Current Projections and Major Drivers of Rising Pork Demand

Several international/supranational organizations and national agencies regularly publish projections on international agricultural commodity markets (see summary provided in Bouyssou et al., 2021). Among them are the decadal projections released annually by the Organization of Economic Cooperation and Development (OECD) and the Food and Agriculture Organization of the UN (FAO). According to the latest OECD/FAO projection to the year 2031 (OECD/FAO, 2022), global pork demand is expected to rise from the average annual level of 110.5 million metric tons during the most recent triennial period (i.e., 2019–2021) to 128.9 million metric tons in 2031 (Figure 1a). The main growth engine of global pork demand is Asia, where total demand is projected to rise from 61.4 million metric tons to 76 million metric tons during the projection period. On a per capita basis, an average Asian consumer will increase pork consumption from 10.4 to 11.9 kg. Within Asia, China maintains its dominant position as the world’s largest consumer, with total demand rebounding from the recent ASF-caused slump to 58.9 million metric tons. Continued income growth is expected to push China’s annual per capita pork consumption to 31.2 kg, approaching the consumption level in the European Union (EU), the world’s second largest pork market.

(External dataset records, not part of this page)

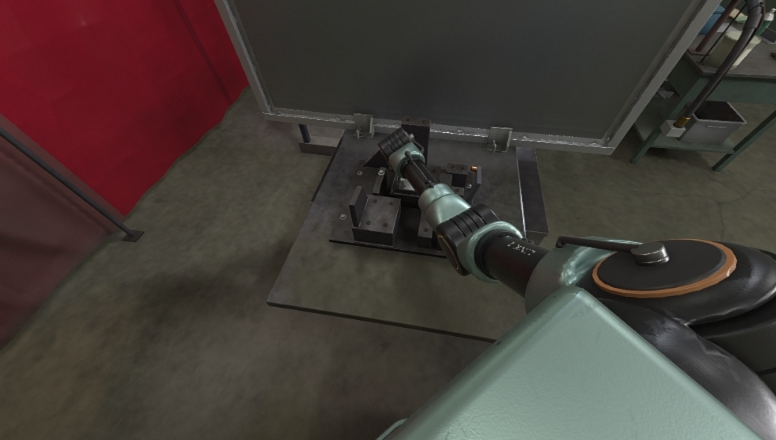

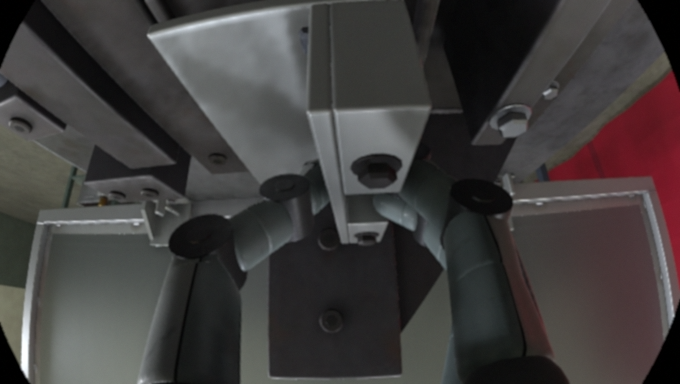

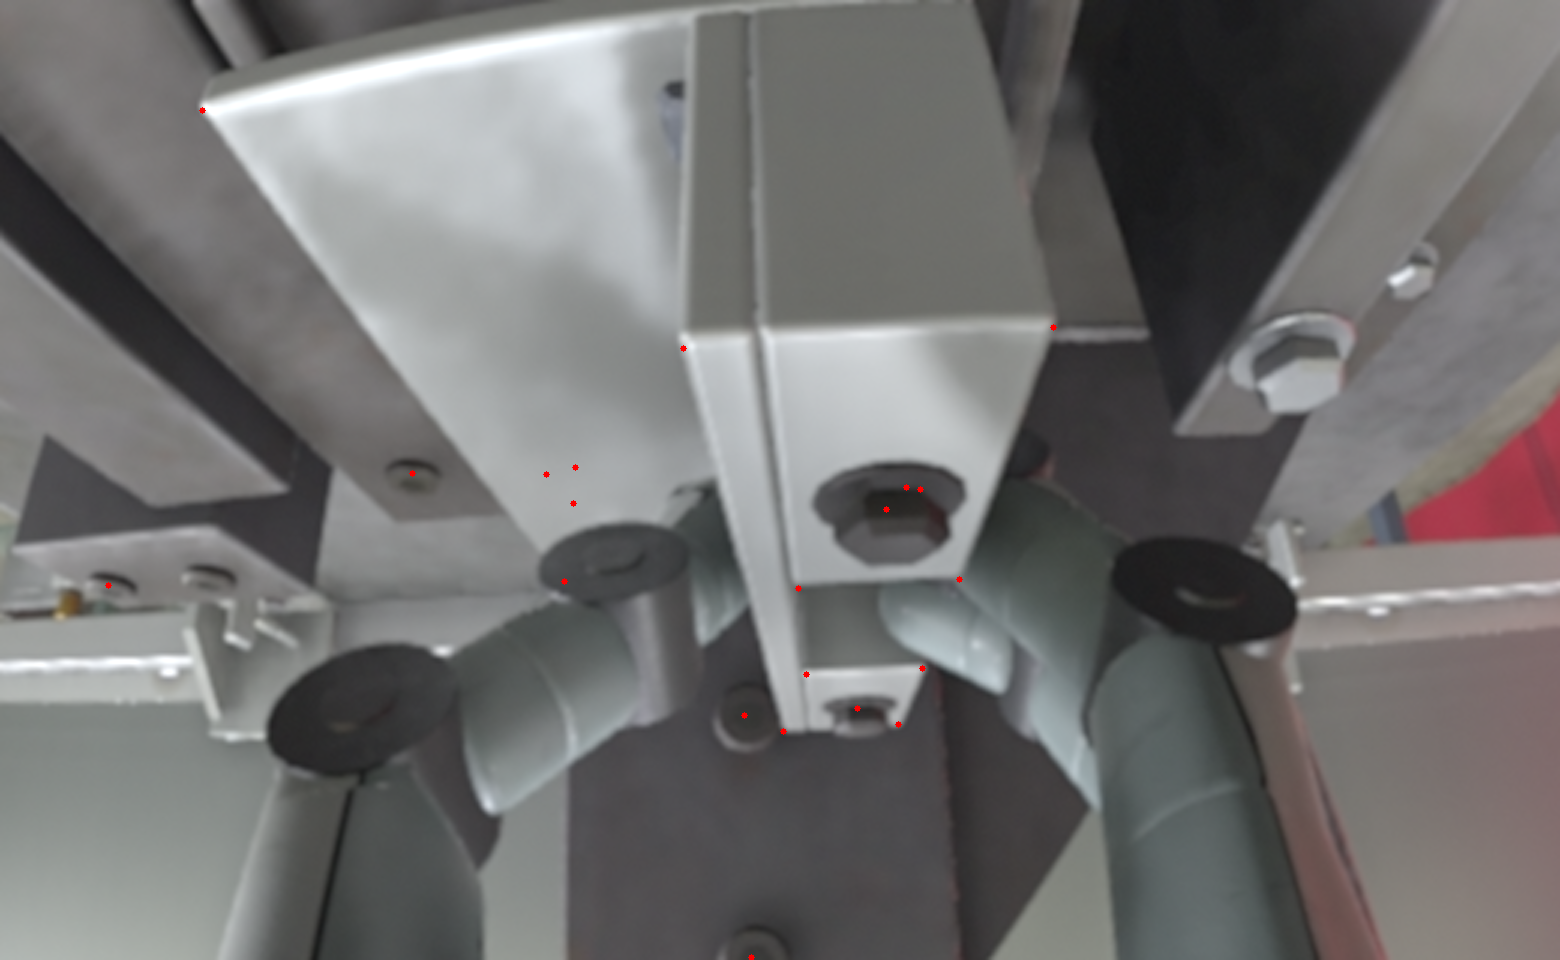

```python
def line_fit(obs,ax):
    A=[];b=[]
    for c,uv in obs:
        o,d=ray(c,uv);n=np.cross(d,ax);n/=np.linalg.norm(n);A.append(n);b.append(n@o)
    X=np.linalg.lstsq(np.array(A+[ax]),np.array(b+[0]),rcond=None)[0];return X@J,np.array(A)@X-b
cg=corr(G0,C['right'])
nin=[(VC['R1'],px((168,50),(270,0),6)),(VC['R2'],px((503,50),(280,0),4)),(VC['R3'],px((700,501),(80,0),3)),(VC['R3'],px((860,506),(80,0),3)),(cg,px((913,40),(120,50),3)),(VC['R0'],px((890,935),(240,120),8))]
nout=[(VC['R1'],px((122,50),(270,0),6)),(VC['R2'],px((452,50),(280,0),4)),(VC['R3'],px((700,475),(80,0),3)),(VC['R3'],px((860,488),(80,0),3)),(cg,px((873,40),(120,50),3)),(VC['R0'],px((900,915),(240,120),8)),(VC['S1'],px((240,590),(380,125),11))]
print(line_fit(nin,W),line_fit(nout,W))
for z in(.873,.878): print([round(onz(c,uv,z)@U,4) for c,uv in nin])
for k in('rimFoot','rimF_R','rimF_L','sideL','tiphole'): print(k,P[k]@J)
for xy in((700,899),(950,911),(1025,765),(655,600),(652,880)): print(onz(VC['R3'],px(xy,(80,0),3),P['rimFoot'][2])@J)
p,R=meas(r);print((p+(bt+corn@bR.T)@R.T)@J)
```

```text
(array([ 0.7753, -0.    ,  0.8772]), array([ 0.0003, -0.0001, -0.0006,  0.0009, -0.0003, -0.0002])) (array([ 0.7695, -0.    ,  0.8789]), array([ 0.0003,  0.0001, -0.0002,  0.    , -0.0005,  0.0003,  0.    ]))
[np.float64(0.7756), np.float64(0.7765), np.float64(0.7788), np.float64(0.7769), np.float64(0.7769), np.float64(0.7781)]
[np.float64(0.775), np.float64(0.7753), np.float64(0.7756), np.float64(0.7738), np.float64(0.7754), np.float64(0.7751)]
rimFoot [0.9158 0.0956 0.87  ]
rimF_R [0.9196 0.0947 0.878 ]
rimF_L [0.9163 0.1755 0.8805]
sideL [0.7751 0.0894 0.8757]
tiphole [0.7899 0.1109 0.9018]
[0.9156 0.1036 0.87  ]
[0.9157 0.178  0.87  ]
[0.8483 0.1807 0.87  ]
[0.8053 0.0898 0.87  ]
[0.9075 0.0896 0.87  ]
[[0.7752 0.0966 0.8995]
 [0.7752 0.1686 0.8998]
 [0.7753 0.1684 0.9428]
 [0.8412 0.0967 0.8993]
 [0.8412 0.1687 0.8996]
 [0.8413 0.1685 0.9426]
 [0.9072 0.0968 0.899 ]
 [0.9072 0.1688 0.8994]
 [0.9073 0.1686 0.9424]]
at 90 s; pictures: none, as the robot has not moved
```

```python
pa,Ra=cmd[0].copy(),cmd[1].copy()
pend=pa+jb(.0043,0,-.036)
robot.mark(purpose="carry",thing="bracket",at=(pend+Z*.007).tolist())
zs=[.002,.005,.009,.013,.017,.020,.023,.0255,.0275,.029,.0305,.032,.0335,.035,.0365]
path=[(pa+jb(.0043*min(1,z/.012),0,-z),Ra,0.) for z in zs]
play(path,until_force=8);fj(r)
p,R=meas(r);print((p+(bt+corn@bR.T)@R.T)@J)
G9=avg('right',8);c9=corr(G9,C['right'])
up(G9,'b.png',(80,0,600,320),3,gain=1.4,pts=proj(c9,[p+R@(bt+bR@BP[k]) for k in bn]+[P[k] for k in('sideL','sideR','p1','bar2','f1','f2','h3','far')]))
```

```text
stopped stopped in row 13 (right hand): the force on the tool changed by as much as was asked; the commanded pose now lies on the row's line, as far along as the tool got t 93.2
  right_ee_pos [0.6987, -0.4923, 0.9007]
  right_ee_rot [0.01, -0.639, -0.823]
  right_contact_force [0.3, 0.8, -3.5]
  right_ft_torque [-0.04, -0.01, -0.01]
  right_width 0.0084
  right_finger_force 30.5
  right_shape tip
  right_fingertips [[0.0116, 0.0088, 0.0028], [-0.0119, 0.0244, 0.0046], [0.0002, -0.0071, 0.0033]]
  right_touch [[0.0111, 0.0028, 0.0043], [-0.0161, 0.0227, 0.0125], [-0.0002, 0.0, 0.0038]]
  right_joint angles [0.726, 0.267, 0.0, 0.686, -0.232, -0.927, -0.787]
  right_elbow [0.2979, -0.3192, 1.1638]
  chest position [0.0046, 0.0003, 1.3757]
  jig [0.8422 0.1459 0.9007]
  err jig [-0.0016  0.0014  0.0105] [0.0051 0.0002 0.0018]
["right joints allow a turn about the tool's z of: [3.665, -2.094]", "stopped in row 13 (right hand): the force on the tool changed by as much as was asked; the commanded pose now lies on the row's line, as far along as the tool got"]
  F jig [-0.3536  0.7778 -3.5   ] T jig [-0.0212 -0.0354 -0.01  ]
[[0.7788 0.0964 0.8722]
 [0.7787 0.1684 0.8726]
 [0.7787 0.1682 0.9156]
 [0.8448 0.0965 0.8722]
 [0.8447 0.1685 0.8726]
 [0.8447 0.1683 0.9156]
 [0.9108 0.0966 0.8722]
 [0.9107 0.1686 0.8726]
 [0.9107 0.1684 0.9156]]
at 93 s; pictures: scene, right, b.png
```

Elsewhere in Asia, rising demand is also expected in growing economies such as Vietnam and the Philippines but not for high-income countries such as Japan and Korea. Latin America and Africa will increase their respective consumption levels, but due to different reasons: rising demand in Latin America is driven by higher per capita consumption while Africa’s growing demand is due to expected population growth. In the developed world, total and per capita consumption levels will remain flat or show very modest increase, reflecting relatively inelastic pork demand relative to income changes when per capita consumption of all meats has already reached very high levels.

Figure 1.

Figure 1.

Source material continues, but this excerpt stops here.